We all thought 400 cc inline four engines in tiny, sporty bikes had gone the way of the dodo. When it comes to Chinese tech, though, apparently what’s old is new again.

Headquartered in Lhasa, Tibet and with business divisions in Chongqing, Tibet Everest (Summit) Colove Motorcycle Co., Ltd already has a couple of adventure bikes, scramblers, rally (dirt) bikes and a naked sportbike in its lineup, but these are all small (by western standards) twins. The inline four is an entirely new development.

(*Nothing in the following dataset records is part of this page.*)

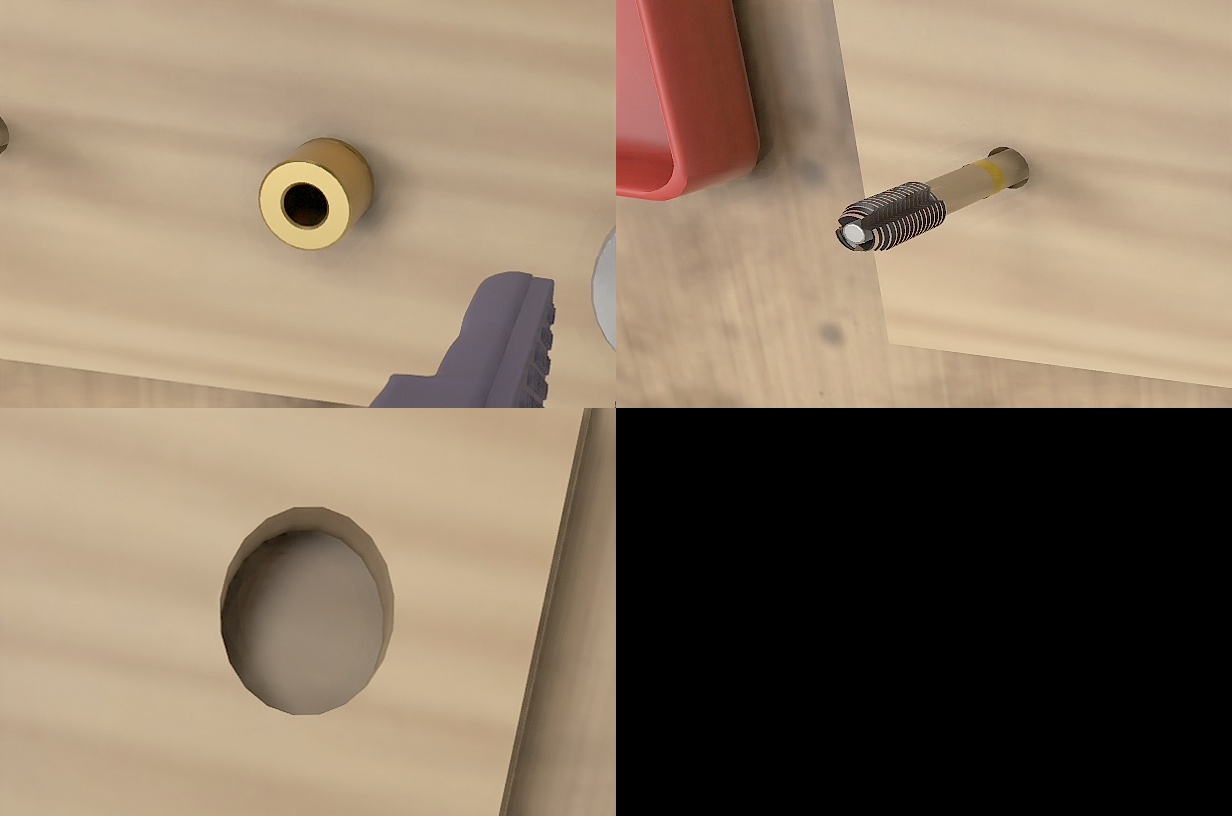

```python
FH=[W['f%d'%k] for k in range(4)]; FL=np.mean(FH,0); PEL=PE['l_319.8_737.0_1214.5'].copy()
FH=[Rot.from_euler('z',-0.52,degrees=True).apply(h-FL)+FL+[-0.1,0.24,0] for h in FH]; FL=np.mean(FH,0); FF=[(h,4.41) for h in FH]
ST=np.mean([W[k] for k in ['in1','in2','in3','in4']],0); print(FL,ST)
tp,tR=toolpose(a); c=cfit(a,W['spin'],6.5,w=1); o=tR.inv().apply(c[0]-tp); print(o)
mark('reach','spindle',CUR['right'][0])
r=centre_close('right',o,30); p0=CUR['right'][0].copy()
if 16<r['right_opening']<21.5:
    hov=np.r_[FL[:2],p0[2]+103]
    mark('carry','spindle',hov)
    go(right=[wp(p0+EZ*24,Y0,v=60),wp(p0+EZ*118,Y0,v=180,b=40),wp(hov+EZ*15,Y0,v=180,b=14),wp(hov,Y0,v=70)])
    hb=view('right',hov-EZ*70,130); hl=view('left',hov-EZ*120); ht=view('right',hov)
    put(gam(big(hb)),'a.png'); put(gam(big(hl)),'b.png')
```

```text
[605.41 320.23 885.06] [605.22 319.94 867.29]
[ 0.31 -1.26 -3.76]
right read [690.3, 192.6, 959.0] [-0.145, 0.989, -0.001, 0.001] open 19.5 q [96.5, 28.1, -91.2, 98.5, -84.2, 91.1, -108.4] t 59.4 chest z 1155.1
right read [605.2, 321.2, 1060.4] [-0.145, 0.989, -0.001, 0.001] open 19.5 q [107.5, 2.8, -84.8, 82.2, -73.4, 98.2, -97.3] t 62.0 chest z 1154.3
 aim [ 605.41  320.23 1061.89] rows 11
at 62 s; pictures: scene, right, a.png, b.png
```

Word is, this four-stroke  little-engine-that-could, at 399 cc, puts out 74 horsepower at 13.5k rpm and 32.5 pound-feet of torque just before that, at 12k. Its big bore and short stroke allow for a very high redline. Note that when I say “big bore” here it’s 59 mm, about the size of a lime slice. Its finger-follower valve gears (instead of shim and bucket) allow for a more compact head design, less moving weight and a more aggressive cam profile. This means that higher redline engine remains reliable. Side note: If someone out there has done a valve clearance check and shim replacement on a finger-follower design I’d love to hear all about it.

The Tiny Inline Four Experience

If you’ve been riding a while you probably remember the small-displacement inline fours of our youth, and maybe you rode one. Their high redline, tiny flywheels and bottlecap pistons meant they were real screamers. It always took a moment, especially if you also had something with, for instance, a V-twin in the stable, to remember the little four loved to be wound up. You weren’t hurting it, those were screams of pleasure coming from between your legs. And yes, if you’ve never ridden a tiny-displacement inline-four racing motorcycle, go find someone who still owns a Bandit 400, or a CBR400R, or a FZR400, and will let you ride it for a day.

Even Smaller?

There are places in the world (like the Asian market) where even a 400cc motorcycle is too big. It’s not the displacement, apparently; it’s the tax and licensing burden. Enter Kawasaki’s new(ish) ZX25R. Similarly to the Colove powerplant, it sports an inline four, but this one’s even tinier at 250cc. The engine internals must be breathtakingly adorable.

Here’s a fabulous video that’s mostly motorcycle noises. Keep in mind that the bike has a Yoshimura exhaust mounted. Still, with its 17,000RPM redline, it is reminiscent of 2-stroke MotoGP bikes of old. If these noises don’t give you a shiver, I’m going to recommend you dig up some early MotoGP videos to watch. 

Can I Buy One?

These little fours are currently restricted to Asian markets, and North America won’t see them anytime soon. The preponderance of twins in today’s markets isn’t a bad thing, though. All of us have an embarrassment of riches in the sheer variety of bikes available right now. But tiny-displacement bikes are their own kind of fun, and entirely different from anything else. Their unique internal combustion symphony remains unreplicated, and their extremely zippy engines reward precise shifts.

Will they generate enough interest to make it into the global market? Perhaps Colove’s cute little powerplant will be available as a crate engine, or they’ll supply some other manufacturer with cheap Chinese motors. In the “About Us” section of the Colove website, the company details their beginnings as well as a business partnership with KYMCO, which recently invested heavily in LiveWire. If we can draw a kind-of-straight if slightly-dotted line from Colove in Tibet to Milwaukee, who is to say what’s next?